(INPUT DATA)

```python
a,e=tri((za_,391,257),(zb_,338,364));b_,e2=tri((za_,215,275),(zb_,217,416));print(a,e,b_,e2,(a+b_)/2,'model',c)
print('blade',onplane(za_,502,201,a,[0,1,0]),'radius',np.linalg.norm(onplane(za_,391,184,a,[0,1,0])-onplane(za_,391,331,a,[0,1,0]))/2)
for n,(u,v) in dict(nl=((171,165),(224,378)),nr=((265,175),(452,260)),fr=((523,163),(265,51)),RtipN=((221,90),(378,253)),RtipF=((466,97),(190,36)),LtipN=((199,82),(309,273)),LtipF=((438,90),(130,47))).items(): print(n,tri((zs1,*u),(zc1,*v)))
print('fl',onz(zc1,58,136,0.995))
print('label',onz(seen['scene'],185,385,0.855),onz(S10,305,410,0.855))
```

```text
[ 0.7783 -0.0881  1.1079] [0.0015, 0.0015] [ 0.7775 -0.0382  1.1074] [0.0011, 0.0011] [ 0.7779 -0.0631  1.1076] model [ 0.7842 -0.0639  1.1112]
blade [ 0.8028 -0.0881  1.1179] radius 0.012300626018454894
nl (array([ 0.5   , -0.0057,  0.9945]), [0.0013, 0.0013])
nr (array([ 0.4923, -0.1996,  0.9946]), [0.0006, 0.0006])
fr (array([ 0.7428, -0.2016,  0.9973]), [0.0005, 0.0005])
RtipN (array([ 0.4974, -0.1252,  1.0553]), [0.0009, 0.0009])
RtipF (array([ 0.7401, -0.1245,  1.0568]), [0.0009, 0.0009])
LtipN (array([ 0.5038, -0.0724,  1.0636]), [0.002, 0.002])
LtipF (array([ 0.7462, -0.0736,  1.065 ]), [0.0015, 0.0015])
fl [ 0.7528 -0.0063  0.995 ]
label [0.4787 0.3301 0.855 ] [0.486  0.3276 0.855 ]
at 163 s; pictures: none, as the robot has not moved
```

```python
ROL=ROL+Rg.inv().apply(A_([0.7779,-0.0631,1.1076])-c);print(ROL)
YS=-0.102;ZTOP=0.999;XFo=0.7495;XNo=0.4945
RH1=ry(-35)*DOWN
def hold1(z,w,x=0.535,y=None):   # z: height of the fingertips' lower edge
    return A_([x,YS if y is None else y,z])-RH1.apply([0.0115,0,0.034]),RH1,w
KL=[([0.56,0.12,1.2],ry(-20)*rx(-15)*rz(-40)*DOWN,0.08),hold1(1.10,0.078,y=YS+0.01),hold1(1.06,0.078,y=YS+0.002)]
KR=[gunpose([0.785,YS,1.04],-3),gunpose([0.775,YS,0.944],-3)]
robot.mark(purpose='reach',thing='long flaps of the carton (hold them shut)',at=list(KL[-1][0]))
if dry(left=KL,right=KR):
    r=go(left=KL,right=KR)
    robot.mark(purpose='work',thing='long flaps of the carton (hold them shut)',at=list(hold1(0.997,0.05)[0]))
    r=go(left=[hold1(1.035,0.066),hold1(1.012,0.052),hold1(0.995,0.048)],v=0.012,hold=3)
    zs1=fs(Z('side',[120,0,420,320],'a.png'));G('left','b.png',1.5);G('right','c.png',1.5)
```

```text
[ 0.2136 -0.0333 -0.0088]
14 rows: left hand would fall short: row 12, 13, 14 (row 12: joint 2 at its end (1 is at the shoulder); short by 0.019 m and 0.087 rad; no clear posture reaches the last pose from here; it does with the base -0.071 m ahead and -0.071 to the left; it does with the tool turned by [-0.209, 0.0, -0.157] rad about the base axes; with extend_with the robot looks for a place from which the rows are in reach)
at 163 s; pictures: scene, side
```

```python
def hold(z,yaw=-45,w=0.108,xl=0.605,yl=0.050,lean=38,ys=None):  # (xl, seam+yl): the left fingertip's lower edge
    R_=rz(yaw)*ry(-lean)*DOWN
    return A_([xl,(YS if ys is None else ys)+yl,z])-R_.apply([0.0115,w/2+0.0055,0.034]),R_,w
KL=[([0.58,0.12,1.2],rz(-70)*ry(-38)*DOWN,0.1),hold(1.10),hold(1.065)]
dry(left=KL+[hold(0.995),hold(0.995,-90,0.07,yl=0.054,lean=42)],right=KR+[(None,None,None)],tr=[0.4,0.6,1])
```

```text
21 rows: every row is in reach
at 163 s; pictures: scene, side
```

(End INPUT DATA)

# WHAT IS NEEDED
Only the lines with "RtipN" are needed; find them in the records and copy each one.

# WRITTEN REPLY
for n,(u,v) in dict(nl=((171,165),(224,378)),nr=((265,175),(452,260)),fr=((523,163),(265,51)),RtipN=((221,90),(378,253)),RtipF=((466,97),(190,36)),LtipN=((199,82),(309,273)),LtipF=((438,90),(130,47))).items(): print(n,tri((zs1,*u),(zc1,*v)))
RtipN (array([ 0.4974, -0.1252,  1.0553]), [0.0009, 0.0009])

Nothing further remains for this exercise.